Still, there is no sign of sense prevailing. Despite the omicron variant having been found in more than 40 countries, including the US, Netherlands, Hong Kong, Germany, Israel and Australia, most countries’ travel restrictions – including Britain’s – focus solely on Africa.

These travel bans were “meant always as a time-limited measure”, one senior EU official informed Reuters on Monday (we’ve heard that one before), adding, however, that there was no plan at the moment to lift them: “We are not yet working in that direction.” 

The UK, meanwhile, has just added Nigeria to its red list; a move the Nigerian high commissioner Sarafa Tunji Isola told BBC Radio 4’s Today programme on Monday amounted to “travel apartheid”. You can see why. Nigeria has thus far reported three omicron cases, compared to more than 300 in the UK, 38 in Portugal, and 32 in Denmark.
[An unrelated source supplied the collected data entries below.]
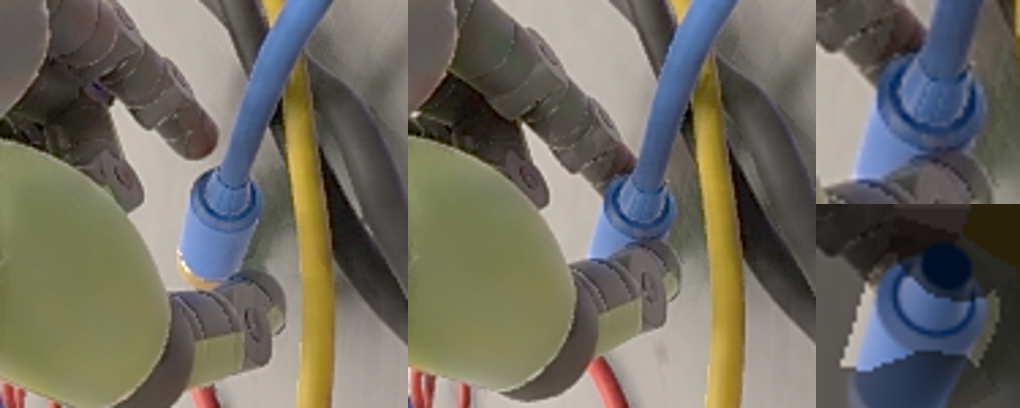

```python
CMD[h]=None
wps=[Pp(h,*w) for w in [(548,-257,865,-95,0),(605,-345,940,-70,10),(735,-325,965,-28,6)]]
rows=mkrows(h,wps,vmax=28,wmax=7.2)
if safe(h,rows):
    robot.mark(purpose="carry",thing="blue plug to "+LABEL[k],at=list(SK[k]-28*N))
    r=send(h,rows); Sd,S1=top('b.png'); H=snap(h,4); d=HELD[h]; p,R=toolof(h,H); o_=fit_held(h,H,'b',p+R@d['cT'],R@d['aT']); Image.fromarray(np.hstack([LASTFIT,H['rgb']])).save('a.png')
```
James Wilson, Marketing Director at Botswana-owned Desert & Delta Safaris, tells Telegraph Travel: “Tourism in Botswana accounts for over 15 per cent of our GDP and this crisis brought the travel and tourism sector to its knees. We have received over half a million pounds in cancellations for the Christmas and New Year period and received a number of cancellation requests for 2022 as the media and Government spread fear and gloom amongst the people. 

“Half of our management in the camps are women and when one considers the families and children of staff employed within our company, this goes beyond 400 people but the livelihoods of thousands of citizens.

He adds: “Evidence supported by scientists and as stated by President of Botswana Dr Masisi clearly points to the fact that those who tested positive for the new variant had travelled from overseas. indicating that it is most likely the variant did not originate in Southern Africa, but was rather discovered here. This is partly due to the very sophisticated laboratories in South Africa that have been tirelessly working with WHO and the global community in developing research to help control the pandemic. If the variant was discovered in the USA or Europe would the UK have immediately added them to the red-list?”